Le groupe parlementaire de l’union pour le changement (UPC) a organisé sa première conférence de presse de l’année 2019 ce jeudi 27 juin à son siège. L’objectif de cette rencontre était de faire le bilan à mi-parcours de ses activités de cette année.

Le groupe parlementaire UPC note que le projet de loi portant état d’urgence a été adopté à l’unanimité lors de la tenue de la première session spéciale ouverte du 08 au 14 Janvier 2019. Quand à la deuxième session, elle fait suite à la nomination du premier ministre Christophe DABIRE.

Le groupe parlementaire UPC souligne qu’il a voté « contre » la déclaration de sa politique générale car « malgré sa bonne volonté, nous n’avons plus foi en la capacité de ce gouvernement à réaliser ses promesses ».

Henriette Zougmoré

Le débat d’orientation budgétaire sur le document de programmation budgétaire et économique pluriannuelle 2020-2022 a constitué l’ordre du jour de la première session extraordinaire. Mais pour le groupe parlementaire, ce qui a fait « couler beaucoup d’encre » était surtout la loi no 25-2018/AN du 31 mai 2018 portant code pénal adopté ce vendredi 21 juin.

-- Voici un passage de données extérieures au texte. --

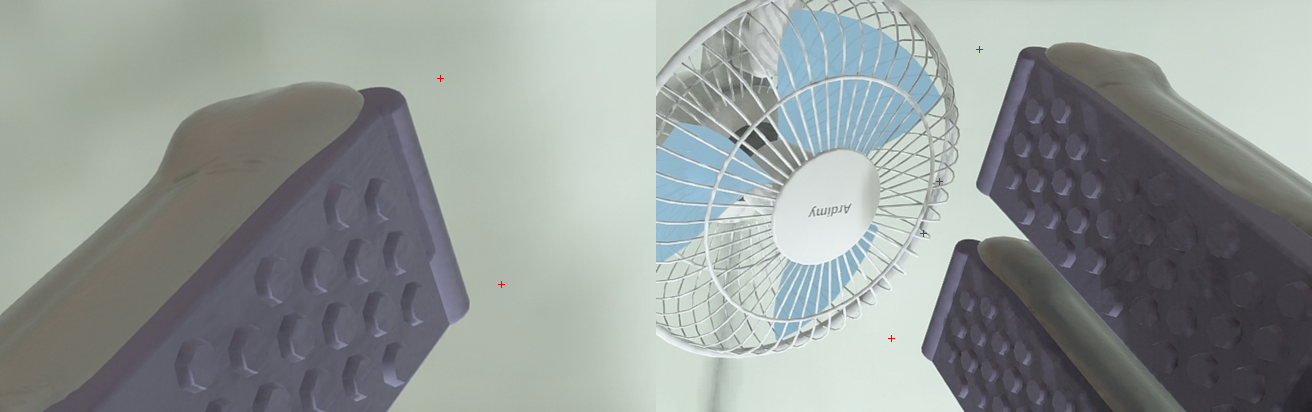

Si avant le vote de la loi le groupe UPC a quitté la salle sans se concerter avec les autres, c’est « en réaction naturelle par rapport à nos valeurs du groupe». En effet, malgré « la réaction du président de l’assemblée nationale, un député prit la parole pour dire » et « répété que l’opposition dans son ensemble était ridicule et que nous étions malhonnêtes, déloyaux. Ce qui nous fait penser que c’est un manque de respect. Nous avons estimé que notre éducation ne nous permet pas de réagir de la même manière en retour. Nous avons donc décidé de sortir car nous sommes des républicains et avons des valeurs fortes que nous voulons respecter au delà de la majorité mécanique » explique le 2e vice président Justin COMPAORE.

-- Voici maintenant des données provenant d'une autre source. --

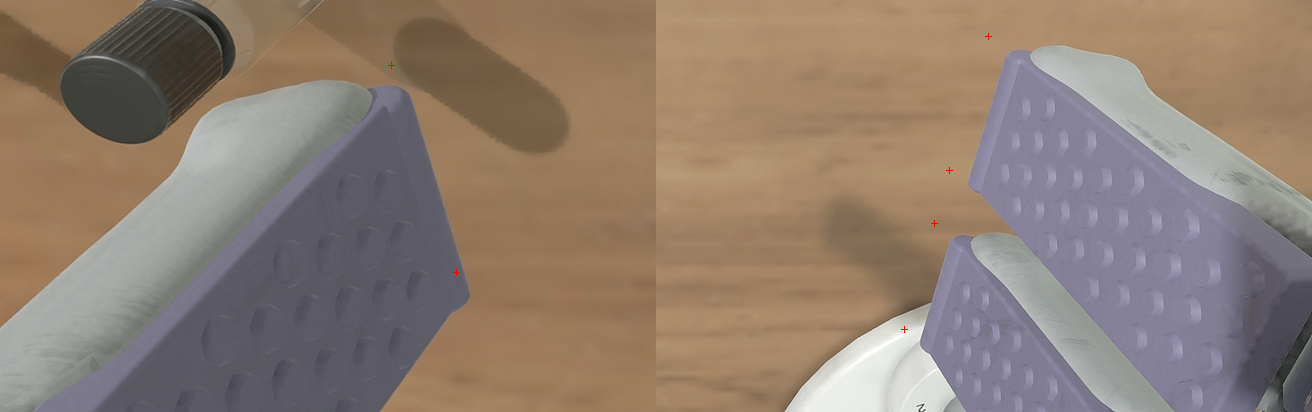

Henriette Zougmoré la première vice présidente du groupe, pense que les députés de la majorité se sont comporté comme de « vulgaires citoyens » lors du vote de ladite loi. Pour elle, ce « domaine a besoin d’être encadré mais il faut associer les acteurs, nous pensons que c’est pour régler des comptes des animateurs de réseaux sociaux ».

Pour le reste, « nous attendons de voir l’applicabilité de cette loi car nous savons que ça va poser des problèmes ».